My colleague Paul Waldman lashes Indiana Governor Mitch Daniels for being a proponent of harsh drug laws in the 1980s despite receiving, as a Princeton student, the kind of mild sanctions the average white kid of means usually gets for drug possession:
But his logic seems be this: When the police found me with a huge amount of drugs, I was given a slap on the wrist, and I then went on to a productive life. Which shows that kids today who did what I did ought to have to leave school and get chucked in jail with murderers and rapists. Perhaps Daniels has changed his position on this issue since 1989 -- lots of other people have. But it's worth asking, particularly since he's probably going to run for president, if not next year then in 2016.
Luckily for the state of Indiana, Daniels has changed. Last year he commissioned a study from the Justice Center and the Pew Center on the States, two forward-minded think tanks on the subject of criminal justice reform, that recommended changes to Indiana's criminal justice system in order to reduce the size of the prison population and its cost to the state. Indiana's prison population had grown by 48 percent between 2000 and 2008. The report recommended the use of graduated sanctions, community supervision, dispensing with the state's more draconian penalties for certain kinds of crimes (particularly low-level and nonviolent drug offenses), and giving judges more discretion in sentencing. Daniels endorsed its findings.

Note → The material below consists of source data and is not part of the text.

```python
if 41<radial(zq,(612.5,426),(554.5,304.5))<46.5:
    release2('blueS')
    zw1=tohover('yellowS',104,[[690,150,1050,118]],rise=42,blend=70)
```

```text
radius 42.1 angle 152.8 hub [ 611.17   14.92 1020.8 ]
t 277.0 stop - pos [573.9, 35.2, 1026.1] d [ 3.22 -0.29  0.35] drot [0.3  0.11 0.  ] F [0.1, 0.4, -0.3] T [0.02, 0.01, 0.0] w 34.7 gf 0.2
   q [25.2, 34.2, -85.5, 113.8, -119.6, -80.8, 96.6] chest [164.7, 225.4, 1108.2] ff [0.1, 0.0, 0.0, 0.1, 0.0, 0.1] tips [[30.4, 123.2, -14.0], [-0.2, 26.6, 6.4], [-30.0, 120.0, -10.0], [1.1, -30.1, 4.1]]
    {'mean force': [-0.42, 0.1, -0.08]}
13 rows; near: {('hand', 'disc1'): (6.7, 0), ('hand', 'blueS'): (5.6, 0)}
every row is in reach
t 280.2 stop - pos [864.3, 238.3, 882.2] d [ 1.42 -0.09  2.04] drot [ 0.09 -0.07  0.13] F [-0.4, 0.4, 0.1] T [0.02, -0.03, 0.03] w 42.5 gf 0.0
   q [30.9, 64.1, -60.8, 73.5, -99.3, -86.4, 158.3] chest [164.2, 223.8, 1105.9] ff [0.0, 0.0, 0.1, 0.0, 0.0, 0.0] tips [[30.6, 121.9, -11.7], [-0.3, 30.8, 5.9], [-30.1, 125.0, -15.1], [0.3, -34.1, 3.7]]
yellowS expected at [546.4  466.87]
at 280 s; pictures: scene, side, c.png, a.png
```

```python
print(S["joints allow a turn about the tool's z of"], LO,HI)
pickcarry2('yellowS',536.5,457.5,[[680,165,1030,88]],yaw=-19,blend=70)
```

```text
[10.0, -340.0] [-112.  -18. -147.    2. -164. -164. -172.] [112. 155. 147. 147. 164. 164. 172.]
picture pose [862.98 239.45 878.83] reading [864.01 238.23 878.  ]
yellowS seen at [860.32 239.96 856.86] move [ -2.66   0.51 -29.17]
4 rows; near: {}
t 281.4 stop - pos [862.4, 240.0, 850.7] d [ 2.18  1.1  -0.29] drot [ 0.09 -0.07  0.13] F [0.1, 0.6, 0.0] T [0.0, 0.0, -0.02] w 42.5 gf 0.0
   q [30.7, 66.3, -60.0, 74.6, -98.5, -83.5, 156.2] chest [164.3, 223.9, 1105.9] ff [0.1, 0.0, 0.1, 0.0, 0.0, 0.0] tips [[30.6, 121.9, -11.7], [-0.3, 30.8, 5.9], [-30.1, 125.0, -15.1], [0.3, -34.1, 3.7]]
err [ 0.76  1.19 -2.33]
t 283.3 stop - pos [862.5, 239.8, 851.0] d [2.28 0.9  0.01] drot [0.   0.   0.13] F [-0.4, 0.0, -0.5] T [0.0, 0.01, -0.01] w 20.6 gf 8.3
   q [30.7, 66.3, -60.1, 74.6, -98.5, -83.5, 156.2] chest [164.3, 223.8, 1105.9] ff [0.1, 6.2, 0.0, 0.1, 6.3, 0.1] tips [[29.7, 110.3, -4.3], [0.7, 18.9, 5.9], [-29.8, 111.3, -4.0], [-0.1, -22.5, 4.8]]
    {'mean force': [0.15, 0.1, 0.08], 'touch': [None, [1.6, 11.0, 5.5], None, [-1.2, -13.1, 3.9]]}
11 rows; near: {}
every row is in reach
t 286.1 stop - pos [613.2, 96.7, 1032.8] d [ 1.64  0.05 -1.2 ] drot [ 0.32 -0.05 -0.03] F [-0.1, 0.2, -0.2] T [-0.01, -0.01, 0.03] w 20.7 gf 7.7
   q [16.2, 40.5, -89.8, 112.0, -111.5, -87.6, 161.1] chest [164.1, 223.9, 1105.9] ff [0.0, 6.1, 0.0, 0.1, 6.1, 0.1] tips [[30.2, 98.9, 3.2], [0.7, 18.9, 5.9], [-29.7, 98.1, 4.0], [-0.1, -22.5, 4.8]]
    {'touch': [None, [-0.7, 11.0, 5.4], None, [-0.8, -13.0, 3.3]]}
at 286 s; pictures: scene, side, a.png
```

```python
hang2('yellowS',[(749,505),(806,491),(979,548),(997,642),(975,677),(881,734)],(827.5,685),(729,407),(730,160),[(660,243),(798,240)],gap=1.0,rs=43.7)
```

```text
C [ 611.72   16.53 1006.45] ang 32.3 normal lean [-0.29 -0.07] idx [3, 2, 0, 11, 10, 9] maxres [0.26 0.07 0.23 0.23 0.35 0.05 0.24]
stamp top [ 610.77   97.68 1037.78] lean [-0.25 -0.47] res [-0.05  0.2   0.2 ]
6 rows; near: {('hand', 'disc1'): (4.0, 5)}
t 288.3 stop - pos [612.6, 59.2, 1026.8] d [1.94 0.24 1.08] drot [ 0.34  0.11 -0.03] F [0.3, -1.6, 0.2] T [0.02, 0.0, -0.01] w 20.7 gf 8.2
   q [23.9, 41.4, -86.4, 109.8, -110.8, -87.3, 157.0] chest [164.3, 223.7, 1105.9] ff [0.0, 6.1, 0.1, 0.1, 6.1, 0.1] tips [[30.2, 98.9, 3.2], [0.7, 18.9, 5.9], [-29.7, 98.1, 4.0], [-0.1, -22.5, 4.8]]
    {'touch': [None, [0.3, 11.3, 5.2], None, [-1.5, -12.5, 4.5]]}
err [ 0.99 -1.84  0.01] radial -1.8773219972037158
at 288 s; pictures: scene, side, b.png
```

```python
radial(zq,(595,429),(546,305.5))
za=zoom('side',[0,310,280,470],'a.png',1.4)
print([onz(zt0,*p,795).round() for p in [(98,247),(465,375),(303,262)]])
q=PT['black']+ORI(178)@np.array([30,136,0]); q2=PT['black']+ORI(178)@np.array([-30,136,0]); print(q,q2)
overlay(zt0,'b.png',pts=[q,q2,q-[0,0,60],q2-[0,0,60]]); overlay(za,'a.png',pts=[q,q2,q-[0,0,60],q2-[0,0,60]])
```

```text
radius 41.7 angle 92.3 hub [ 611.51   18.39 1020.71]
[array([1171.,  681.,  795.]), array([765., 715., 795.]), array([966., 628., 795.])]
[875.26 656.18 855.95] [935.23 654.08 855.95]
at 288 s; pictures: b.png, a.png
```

In short, pretty promising stuff. Unfortunately, he's been stymied by his own party, and the bill has been watered down by legislators who accused Daniels of trying to save money by letting dangerous people out onto the street. That's disappointing and probably inevitable, but also potentially a consequence of emphasizing mostly the monetary, rather than moral and social costs, of mass incarceration to the state of Indiana.
Anyway, the point is in that, despite Daniels jumping on the tough on crime bandwagon back in the 1980s, he's part of a very positive vanguard of criminal justice reform on the right. Ultimately, what he's trying to do in Indiana could have a much greater impact on mass incarceration, and on the ability of the people to lead productive lives post-incarceration, than his own personal hypocrisy from 20 years ago. I hope more of his former drug warriors follow his lead.